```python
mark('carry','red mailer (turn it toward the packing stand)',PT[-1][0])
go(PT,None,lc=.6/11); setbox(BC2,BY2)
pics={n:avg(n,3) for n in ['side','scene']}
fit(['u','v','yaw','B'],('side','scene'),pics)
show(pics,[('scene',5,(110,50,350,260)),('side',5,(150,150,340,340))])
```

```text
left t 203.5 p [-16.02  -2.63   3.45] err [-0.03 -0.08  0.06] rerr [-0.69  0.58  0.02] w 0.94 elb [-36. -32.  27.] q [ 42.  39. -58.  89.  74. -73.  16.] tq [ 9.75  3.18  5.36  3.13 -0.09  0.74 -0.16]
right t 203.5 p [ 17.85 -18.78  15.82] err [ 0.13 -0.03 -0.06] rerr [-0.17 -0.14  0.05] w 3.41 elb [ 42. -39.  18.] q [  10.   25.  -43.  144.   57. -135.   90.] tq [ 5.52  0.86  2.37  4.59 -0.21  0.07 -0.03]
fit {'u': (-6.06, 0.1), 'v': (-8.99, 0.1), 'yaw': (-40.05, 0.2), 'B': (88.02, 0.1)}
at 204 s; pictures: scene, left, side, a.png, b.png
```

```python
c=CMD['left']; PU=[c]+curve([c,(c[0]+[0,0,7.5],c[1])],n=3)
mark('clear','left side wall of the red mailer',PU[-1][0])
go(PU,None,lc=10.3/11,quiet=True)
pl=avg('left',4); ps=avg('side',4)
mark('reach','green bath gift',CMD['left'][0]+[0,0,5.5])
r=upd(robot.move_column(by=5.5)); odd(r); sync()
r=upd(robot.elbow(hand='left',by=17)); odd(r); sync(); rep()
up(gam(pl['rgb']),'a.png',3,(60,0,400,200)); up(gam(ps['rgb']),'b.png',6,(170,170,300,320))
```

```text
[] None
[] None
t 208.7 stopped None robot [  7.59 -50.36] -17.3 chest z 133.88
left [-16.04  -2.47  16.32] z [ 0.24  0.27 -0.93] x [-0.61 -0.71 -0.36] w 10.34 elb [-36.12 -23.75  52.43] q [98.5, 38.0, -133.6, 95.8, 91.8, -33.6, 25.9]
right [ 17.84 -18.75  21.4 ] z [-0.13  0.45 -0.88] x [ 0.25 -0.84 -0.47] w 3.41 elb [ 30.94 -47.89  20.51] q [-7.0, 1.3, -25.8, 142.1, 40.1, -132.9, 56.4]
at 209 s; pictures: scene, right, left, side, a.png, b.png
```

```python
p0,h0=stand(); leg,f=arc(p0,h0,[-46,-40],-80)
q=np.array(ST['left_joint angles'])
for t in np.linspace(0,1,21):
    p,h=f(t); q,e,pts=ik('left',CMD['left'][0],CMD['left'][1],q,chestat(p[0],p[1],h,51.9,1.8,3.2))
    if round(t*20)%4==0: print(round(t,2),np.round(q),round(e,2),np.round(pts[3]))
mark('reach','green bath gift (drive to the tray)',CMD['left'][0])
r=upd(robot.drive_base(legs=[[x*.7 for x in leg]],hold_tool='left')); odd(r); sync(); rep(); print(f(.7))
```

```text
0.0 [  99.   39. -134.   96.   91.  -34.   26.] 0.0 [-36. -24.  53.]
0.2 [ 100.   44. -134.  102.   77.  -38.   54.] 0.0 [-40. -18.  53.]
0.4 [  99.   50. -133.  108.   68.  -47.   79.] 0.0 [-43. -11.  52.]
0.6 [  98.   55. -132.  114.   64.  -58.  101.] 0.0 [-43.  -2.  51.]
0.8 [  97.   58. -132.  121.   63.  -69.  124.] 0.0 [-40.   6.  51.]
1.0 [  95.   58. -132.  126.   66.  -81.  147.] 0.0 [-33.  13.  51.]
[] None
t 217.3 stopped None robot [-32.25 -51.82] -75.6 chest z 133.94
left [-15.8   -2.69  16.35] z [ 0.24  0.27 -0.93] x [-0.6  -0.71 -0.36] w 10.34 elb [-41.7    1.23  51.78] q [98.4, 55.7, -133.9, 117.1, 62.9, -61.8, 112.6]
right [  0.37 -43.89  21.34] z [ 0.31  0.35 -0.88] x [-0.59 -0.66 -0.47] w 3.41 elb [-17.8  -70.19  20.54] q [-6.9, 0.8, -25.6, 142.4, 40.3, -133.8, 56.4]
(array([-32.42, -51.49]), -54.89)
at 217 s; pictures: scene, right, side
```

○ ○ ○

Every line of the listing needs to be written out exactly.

```python
mark('carry','red mailer (turn it toward the packing stand)',PT[-1][0])
go(PT,None,lc=.6/11); setbox(BC2,BY2)
pics={n:avg(n,3) for n in ['side','scene']}
fit(['u','v','yaw','B'],('side','scene'),pics)
show(pics,[('scene',5,(110,50,350,260)),('side',5,(150,150,340,340))])
```

```text
left t 203.5 p [-16.02  -2.63   3.45] err [-0.03 -0.08  0.06] rerr [-0.69  0.58  0.02] w 0.94 elb [-36. -32.  27.] q [ 42.  39. -58.  89.  74. -73.  16.] tq [ 9.75  3.18  5.36  3.13 -0.09  0.74 -0.16]
right t 203.5 p [ 17.85 -18.78  15.82] err [ 0.13 -0.03 -0.06] rerr [-0.17 -0.14  0.05] w 3.41 elb [ 42. -39.  18.] q [  10.   25.  -43.  144.   57. -135.   90.] tq [ 5.52  0.86  2.37  4.59 -0.21  0.07 -0.03]
fit {'u': (-6.06, 0.1), 'v': (-8.99, 0.1), 'yaw': (-40.05, 0.2), 'B': (88.02, 0.1)}
at 204 s; pictures: scene, left, side, a.png, b.png
```

```python
c=CMD['left']; PU=[c]+curve([c,(c[0]+[0,0,7.5],c[1])],n=3)
mark('clear','left side wall of the red mailer',PU[-1][0])
go(PU,None,lc=10.3/11,quiet=True)
pl=avg('left',4); ps=avg('side',4)
mark('reach','green bath gift',CMD['left'][0]+[0,0,5.5])
r=upd(robot.move_column(by=5.5)); odd(r); sync()
r=upd(robot.elbow(hand='left',by=17)); odd(r); sync(); rep()
up(gam(pl['rgb']),'a.png',3,(60,0,400,200)); up(gam(ps['rgb']),'b.png',6,(170,170,300,320))
```

```text
[] None
[] None
t 208.7 stopped None robot [  7.59 -50.36] -17.3 chest z 133.88
left [-16.04  -2.47  16.32] z [ 0.24  0.27 -0.93] x [-0.61 -0.71 -0.36] w 10.34 elb [-36.12 -23.75  52.43] q [98.5, 38.0, -133.6, 95.8, 91.8, -33.6, 25.9]
right [ 17.84 -18.75  21.4 ] z [-0.13  0.45 -0.88] x [ 0.25 -0.84 -0.47] w 3.41 elb [ 30.94 -47.89  20.51] q [-7.0, 1.3, -25.8, 142.1, 40.1, -132.9, 56.4]
at 209 s; pictures: scene, right, left, side, a.png, b.png
```

```python
p0,h0=stand(); leg,f=arc(p0,h0,[-46,-40],-80)
q=np.array(ST['left_joint angles'])
for t in np.linspace(0,1,21):
    p,h=f(t); q,e,pts=ik('left',CMD['left'][0],CMD['left'][1],q,chestat(p[0],p[1],h,51.9,1.8,3.2))
    if round(t*20)%4==0: print(round(t,2),np.round(q),round(e,2),np.round(pts[3]))
mark('reach','green bath gift (drive to the tray)',CMD['left'][0])
r=upd(robot.drive_base(legs=[[x*.7 for x in leg]],hold_tool='left')); odd(r); sync(); rep(); print(f(.7))
```

```text
0.0 [  99.   39. -134.   96.   91.  -34.   26.] 0.0 [-36. -24.  53.]
0.2 [ 100.   44. -134.  102.   77.  -38.   54.] 0.0 [-40. -18.  53.]
0.4 [  99.   50. -133.  108.   68.  -47.   79.] 0.0 [-43. -11.  52.]
0.6 [  98.   55. -132.  114.   64.  -58.  101.] 0.0 [-43.  -2.  51.]
0.8 [  97.   58. -132.  121.   63.  -69.  124.] 0.0 [-40.   6.  51.]
1.0 [  95.   58. -132.  126.   66.  -81.  147.] 0.0 [-33.  13.  51.]
[] None
t 217.3 stopped None robot [-32.25 -51.82] -75.6 chest z 133.94
left [-15.8   -2.69  16.35] z [ 0.24  0.27 -0.93] x [-0.6  -0.71 -0.36] w 10.34 elb [-41.7    1.23  51.78] q [98.4, 55.7, -133.9, 117.1, 62.9, -61.8, 112.6]
right [  0.37 -43.89  21.34] z [ 0.31  0.35 -0.88] x [-0.59 -0.66 -0.47] w 3.41 elb [-17.8  -70.19  20.54] q [-6.9, 0.8, -25.6, 142.4, 40.3, -133.8, 56.4]
(array([-32.42, -51.49]), -54.89)
at 217 s; pictures: scene, right, side
```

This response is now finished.